A detailed
structural analysis of 23 new crystal structures of (S)-phenylglycine amide benzaldimines with various substituents (CH3, Ph, OCH3, F, Cl, Br, NO2) on the benzylidene
is performed in this contribution. These compounds belong to the highly
studied family of Schiff bases. Etter’s nomenclature and Hirshfeld
surfaces are used to describe respectively the strong hydrogen bonds
and the secondary interactions existing in these compounds. Surprisingly,
all 23 obtained structures can be sorted into five types according
to their hydrogen bonding motifs. The potential interplay of steric
and electronic effects of the substituents on the resulting bonding
patterns, conformational features and packing was investigated. Our
analysis revealed that neither mesomeric/inductive factors of halogens
nor π–π stacking, C–H···π,
and other hydrophobic interactions affect the structural outcome.
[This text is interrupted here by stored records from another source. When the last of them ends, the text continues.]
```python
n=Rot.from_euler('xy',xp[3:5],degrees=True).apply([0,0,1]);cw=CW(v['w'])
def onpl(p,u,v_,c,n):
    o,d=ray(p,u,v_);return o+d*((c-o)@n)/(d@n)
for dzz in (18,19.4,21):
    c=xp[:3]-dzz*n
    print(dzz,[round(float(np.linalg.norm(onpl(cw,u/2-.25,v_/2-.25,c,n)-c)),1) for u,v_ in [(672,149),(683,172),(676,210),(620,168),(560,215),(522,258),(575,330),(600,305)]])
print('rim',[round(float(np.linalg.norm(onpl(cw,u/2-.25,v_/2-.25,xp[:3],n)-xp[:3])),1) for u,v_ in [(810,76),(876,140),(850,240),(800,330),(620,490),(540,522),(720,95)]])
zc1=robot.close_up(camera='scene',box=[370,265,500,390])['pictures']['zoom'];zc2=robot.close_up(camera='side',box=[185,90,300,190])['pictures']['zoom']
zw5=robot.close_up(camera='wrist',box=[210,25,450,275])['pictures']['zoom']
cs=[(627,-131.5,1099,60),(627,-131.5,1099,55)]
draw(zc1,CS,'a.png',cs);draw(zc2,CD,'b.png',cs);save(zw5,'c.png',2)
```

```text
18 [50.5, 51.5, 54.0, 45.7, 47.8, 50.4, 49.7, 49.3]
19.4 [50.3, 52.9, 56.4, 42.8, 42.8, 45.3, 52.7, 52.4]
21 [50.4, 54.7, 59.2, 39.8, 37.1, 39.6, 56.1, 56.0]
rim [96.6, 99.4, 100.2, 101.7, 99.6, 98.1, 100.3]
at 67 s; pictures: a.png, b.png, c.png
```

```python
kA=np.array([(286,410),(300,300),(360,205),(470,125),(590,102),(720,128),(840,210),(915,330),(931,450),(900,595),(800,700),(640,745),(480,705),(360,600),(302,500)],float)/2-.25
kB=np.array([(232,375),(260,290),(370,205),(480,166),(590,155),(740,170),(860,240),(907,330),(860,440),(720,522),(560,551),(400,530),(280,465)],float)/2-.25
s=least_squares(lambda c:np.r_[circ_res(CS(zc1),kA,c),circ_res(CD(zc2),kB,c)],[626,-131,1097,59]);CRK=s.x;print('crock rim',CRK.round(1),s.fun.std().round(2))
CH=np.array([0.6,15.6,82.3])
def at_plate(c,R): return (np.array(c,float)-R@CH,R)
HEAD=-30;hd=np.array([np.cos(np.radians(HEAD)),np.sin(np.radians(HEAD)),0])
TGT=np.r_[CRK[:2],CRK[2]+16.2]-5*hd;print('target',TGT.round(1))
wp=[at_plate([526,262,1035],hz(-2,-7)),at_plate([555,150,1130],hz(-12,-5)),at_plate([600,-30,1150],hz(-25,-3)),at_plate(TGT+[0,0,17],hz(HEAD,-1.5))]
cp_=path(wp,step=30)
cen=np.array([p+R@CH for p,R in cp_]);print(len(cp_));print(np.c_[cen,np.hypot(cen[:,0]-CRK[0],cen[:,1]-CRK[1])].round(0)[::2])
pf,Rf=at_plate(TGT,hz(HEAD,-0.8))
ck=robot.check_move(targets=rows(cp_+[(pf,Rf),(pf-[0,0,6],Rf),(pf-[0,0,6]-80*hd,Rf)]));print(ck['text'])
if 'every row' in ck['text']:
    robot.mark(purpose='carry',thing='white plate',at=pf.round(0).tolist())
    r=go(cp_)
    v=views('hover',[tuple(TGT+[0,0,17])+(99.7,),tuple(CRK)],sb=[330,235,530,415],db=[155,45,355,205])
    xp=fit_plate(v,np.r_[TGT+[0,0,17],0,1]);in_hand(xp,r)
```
The type affiliation is rather due to the interplay of three parameters:
(1) the number of strong hydrogen bonds forming the motif (thermodynamic
factor), (2) the ease with which the motif is formed (kinetic factor),
and (3) the capacity of the motif to accommodate substituents on the
different positions (steric factor). It was thus possible to suggest
a stability ranking of the five structural types and to identify stable
forms when polymorphism was encountered.